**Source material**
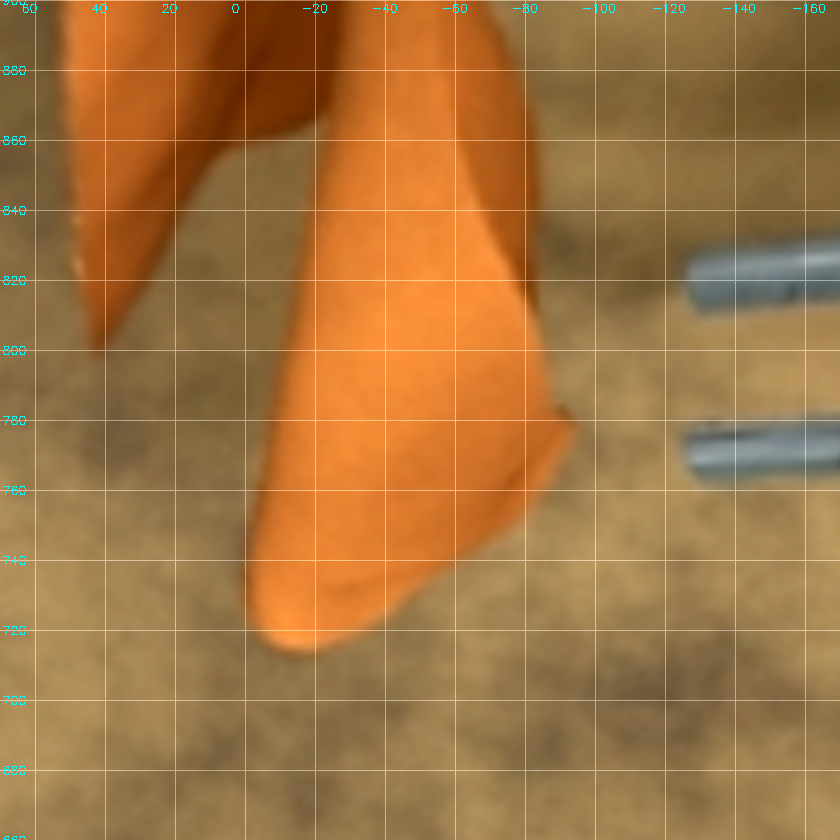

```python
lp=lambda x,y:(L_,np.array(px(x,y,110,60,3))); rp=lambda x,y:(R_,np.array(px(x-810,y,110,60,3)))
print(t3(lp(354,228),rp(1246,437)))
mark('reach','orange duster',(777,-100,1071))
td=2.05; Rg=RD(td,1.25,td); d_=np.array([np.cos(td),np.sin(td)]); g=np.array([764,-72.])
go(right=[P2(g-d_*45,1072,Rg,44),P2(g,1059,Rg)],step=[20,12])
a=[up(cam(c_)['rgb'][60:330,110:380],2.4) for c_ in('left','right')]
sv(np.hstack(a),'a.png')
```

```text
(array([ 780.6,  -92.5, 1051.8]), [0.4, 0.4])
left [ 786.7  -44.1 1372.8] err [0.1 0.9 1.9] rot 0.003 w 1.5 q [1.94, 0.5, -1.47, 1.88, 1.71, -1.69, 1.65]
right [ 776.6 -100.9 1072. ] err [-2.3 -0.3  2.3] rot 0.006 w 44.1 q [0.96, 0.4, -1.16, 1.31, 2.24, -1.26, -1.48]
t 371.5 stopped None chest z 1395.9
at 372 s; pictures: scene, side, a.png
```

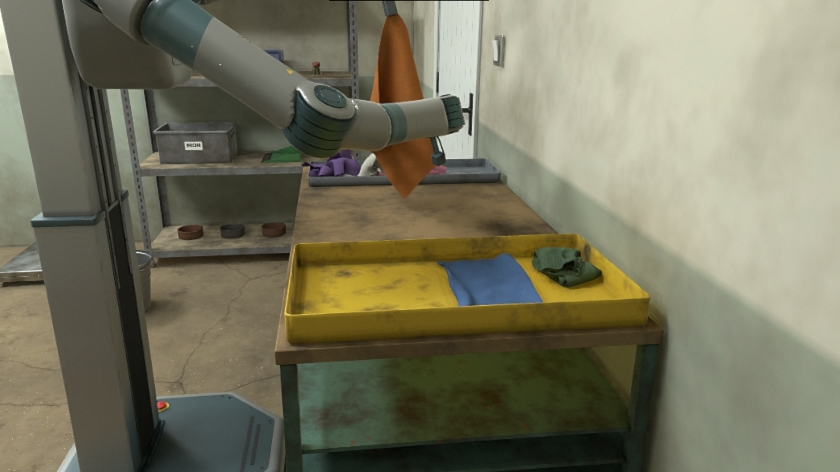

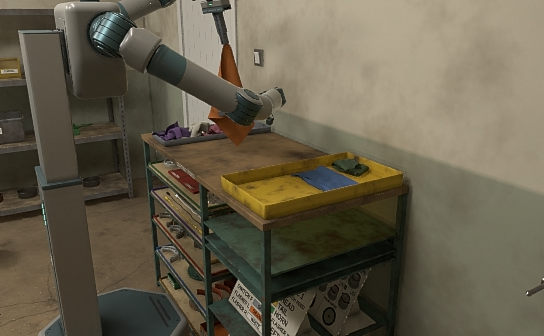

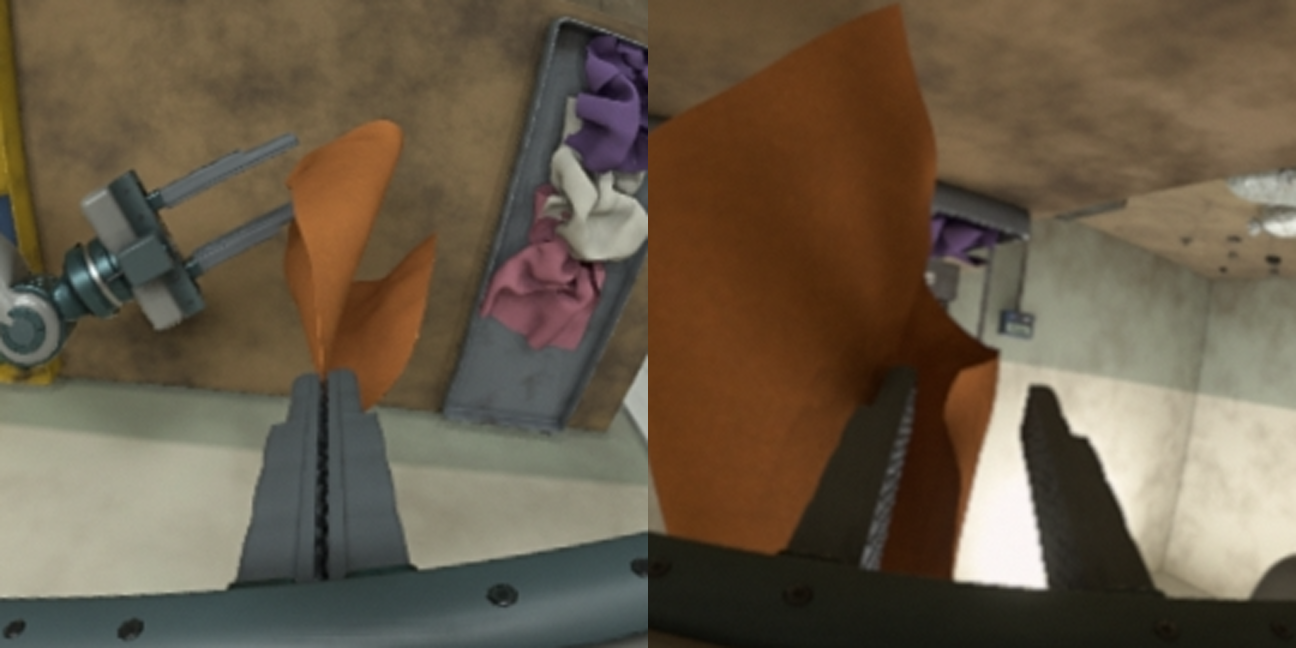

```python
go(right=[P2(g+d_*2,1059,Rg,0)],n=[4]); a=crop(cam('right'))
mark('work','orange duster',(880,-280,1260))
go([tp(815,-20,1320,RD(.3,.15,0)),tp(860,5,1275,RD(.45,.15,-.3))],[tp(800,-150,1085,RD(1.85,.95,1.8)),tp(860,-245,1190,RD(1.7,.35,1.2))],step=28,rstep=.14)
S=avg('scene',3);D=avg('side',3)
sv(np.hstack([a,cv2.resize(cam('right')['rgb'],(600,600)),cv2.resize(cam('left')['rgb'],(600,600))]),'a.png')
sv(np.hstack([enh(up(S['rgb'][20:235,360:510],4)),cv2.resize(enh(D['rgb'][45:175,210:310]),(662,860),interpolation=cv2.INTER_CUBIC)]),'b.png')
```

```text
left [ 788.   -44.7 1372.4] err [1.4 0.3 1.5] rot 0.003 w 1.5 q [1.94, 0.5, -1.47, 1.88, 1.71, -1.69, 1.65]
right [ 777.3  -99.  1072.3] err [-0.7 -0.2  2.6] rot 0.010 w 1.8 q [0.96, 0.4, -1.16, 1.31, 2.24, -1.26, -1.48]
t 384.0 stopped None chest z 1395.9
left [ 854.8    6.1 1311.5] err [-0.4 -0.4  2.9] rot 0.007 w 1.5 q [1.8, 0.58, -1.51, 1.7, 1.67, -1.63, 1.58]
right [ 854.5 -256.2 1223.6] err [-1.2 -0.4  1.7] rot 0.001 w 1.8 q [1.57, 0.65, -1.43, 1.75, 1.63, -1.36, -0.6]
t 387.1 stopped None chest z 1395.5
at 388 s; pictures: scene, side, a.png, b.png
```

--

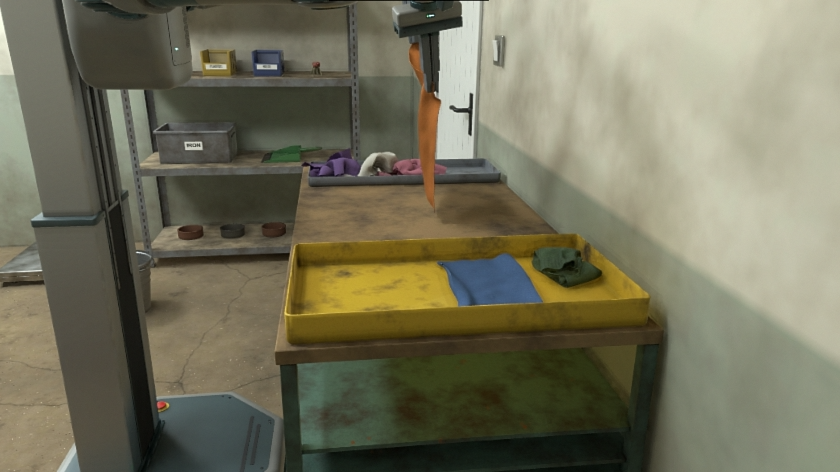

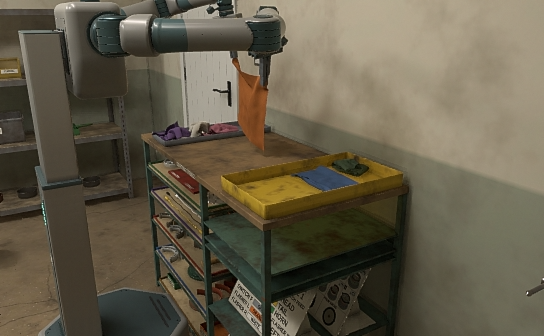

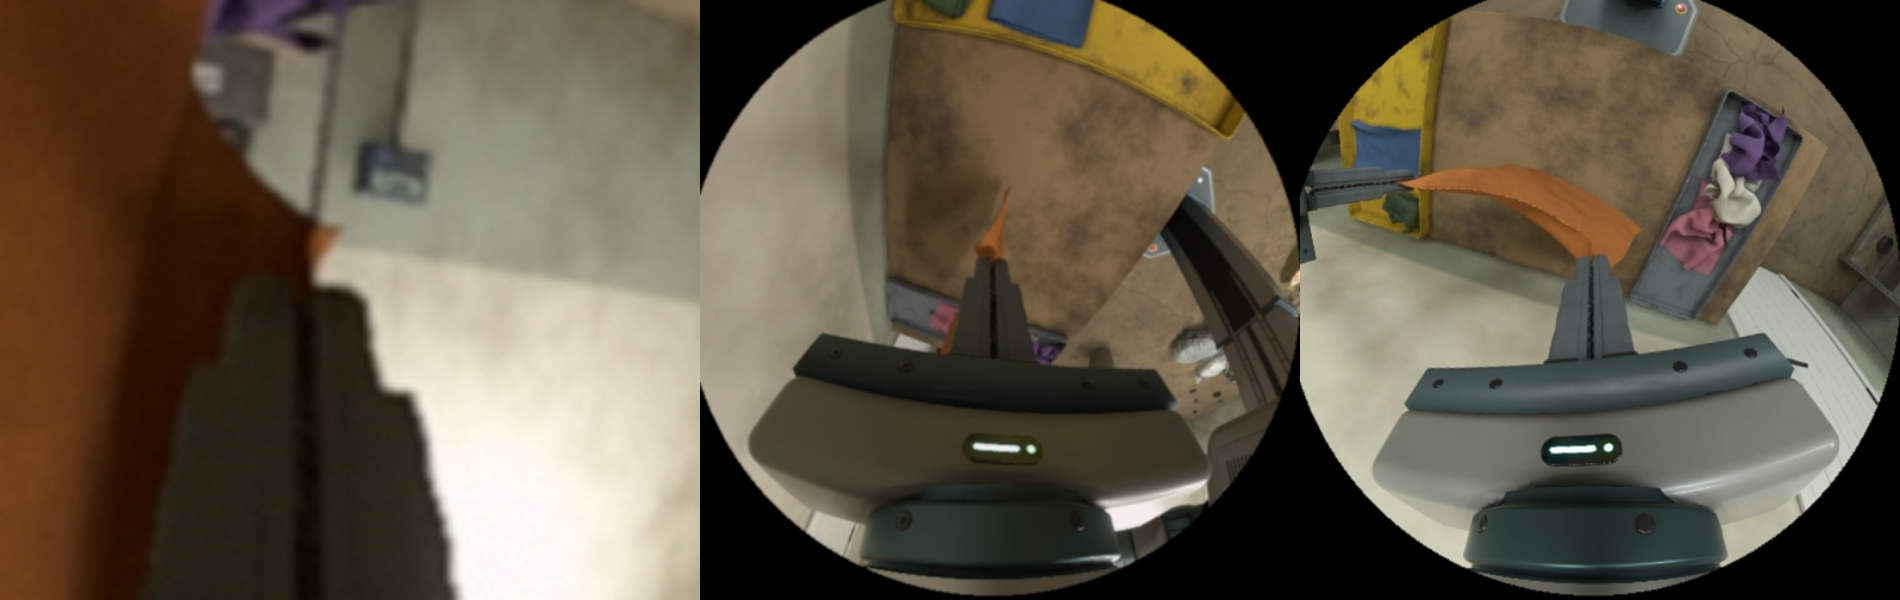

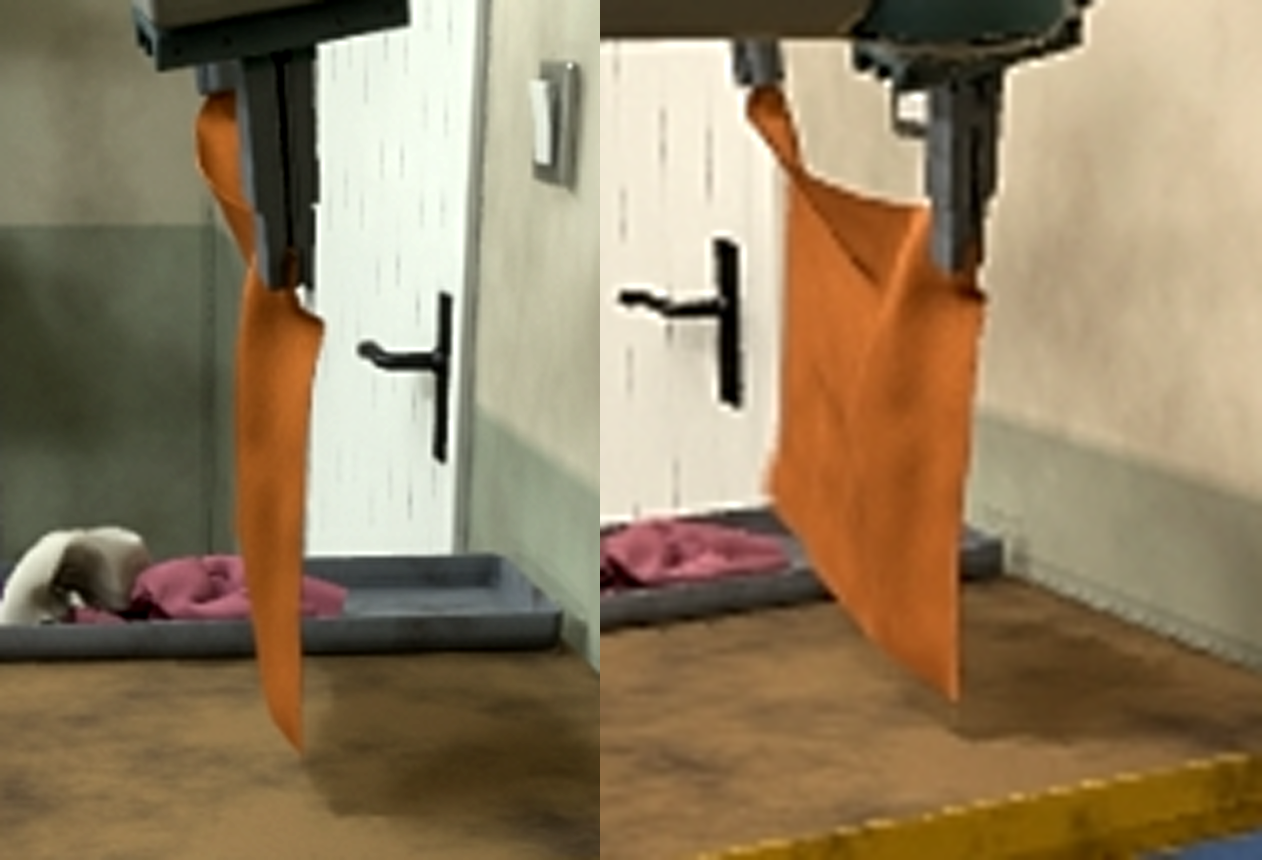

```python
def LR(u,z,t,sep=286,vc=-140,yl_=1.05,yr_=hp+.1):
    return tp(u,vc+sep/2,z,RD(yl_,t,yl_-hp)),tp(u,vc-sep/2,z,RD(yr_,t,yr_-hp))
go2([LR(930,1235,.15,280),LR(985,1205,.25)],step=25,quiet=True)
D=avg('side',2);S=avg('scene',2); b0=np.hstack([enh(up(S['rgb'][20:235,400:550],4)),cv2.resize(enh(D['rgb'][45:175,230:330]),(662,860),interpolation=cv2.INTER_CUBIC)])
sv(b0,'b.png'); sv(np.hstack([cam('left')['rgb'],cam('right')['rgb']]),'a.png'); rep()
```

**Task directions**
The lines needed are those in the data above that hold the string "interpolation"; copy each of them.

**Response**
sv(np.hstack([enh(up(S['rgb'][20:235,360:510],4)),cv2.resize(enh(D['rgb'][45:175,210:310]),(662,860),interpolation=cv2.INTER_CUBIC)]),'b.png')
D=avg('side',2);S=avg('scene',2); b0=np.hstack([enh(up(S['rgb'][20:235,400:550],4)),cv2.resize(enh(D['rgb'][45:175,230:330]),(662,860),interpolation=cv2.INTER_CUBIC)])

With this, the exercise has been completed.